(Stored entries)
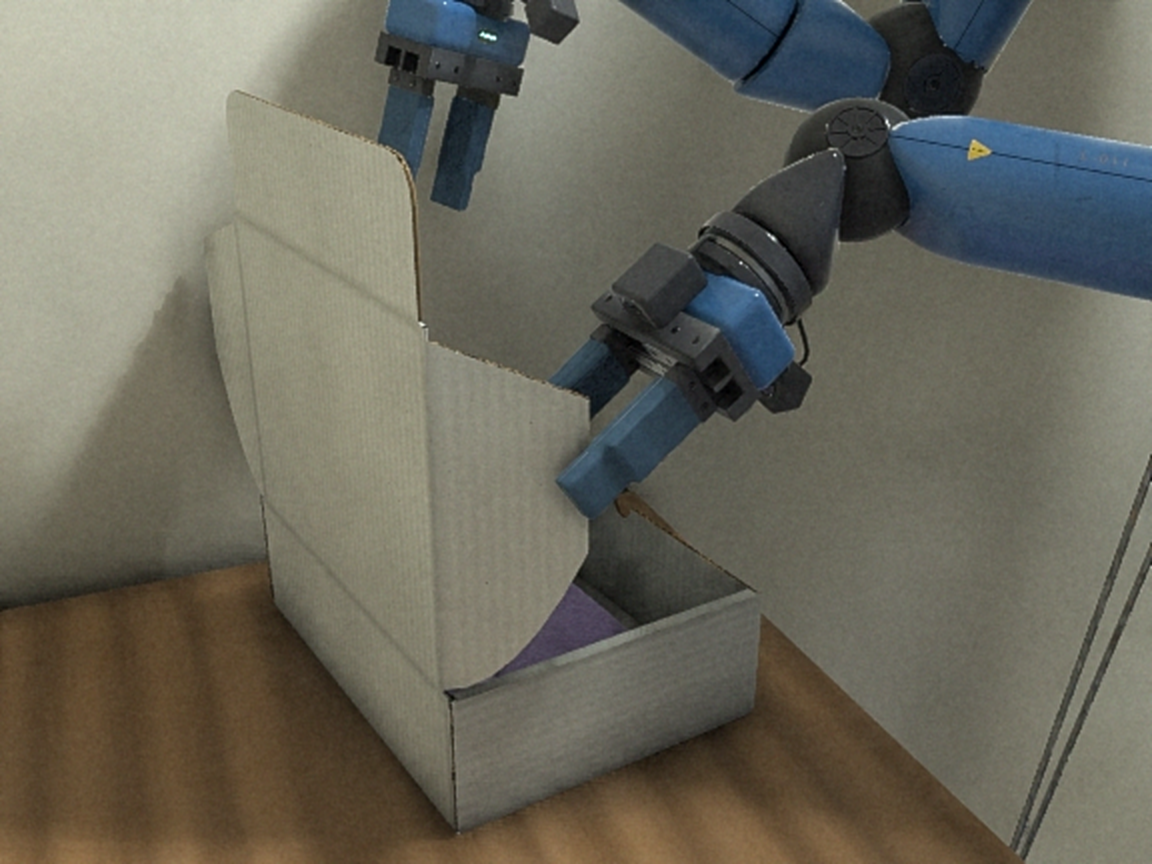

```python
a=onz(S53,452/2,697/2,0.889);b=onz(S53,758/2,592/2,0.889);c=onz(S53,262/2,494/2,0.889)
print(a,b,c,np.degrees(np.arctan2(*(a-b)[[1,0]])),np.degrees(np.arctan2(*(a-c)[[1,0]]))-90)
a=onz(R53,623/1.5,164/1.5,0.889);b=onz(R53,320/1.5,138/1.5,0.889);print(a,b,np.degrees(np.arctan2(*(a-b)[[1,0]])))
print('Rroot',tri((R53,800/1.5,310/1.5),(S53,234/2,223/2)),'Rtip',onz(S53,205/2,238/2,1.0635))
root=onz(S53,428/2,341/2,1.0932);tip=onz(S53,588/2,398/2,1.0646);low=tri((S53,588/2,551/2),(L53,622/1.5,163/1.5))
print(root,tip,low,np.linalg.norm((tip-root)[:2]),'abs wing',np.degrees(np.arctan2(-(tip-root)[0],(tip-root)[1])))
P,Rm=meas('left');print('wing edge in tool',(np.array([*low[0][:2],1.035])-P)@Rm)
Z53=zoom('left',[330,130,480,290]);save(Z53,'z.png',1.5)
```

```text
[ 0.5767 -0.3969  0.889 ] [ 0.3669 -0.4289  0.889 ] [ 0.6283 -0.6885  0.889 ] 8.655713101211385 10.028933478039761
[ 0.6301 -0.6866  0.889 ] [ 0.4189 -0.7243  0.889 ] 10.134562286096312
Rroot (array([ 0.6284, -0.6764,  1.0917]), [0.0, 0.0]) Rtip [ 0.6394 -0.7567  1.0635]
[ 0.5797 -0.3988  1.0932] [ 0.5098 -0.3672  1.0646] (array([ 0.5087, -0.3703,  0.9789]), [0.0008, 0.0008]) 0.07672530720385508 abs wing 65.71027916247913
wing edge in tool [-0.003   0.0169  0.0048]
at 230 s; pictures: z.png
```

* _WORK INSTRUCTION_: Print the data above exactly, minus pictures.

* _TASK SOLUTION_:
```python
a=onz(S53,452/2,697/2,0.889);b=onz(S53,758/2,592/2,0.889);c=onz(S53,262/2,494/2,0.889)
print(a,b,c,np.degrees(np.arctan2(*(a-b)[[1,0]])),np.degrees(np.arctan2(*(a-c)[[1,0]]))-90)
a=onz(R53,623/1.5,164/1.5,0.889);b=onz(R53,320/1.5,138/1.5,0.889);print(a,b,np.degrees(np.arctan2(*(a-b)[[1,0]])))
print('Rroot',tri((R53,800/1.5,310/1.5),(S53,234/2,223/2)),'Rtip',onz(S53,205/2,238/2,1.0635))
root=onz(S53,428/2,341/2,1.0932);tip=onz(S53,588/2,398/2,1.0646);low=tri((S53,588/2,551/2),(L53,622/1.5,163/1.5))
print(root,tip,low,np.linalg.norm((tip-root)[:2]),'abs wing',np.degrees(np.arctan2(-(tip-root)[0],(tip-root)[1])))
P,Rm=meas('left');print('wing edge in tool',(np.array([*low[0][:2],1.035])-P)@Rm)
Z53=zoom('left',[330,130,480,290]);save(Z53,'z.png',1.5)
```

```text
[ 0.5767 -0.3969  0.889 ] [ 0.3669 -0.4289  0.889 ] [ 0.6283 -0.6885  0.889 ] 8.655713101211385 10.028933478039761
[ 0.6301 -0.6866  0.889 ] [ 0.4189 -0.7243  0.889 ] 10.134562286096312
Rroot (array([ 0.6284, -0.6764,  1.0917]), [0.0, 0.0]) Rtip [ 0.6394 -0.7567  1.0635]
[ 0.5797 -0.3988  1.0932] [ 0.5098 -0.3672  1.0646] (array([ 0.5087, -0.3703,  0.9789]), [0.0008, 0.0008]) 0.07672530720385508 abs wing 65.71027916247913
wing edge in tool [-0.003   0.0169  0.0048]
at 230 s; pictures: z.png
```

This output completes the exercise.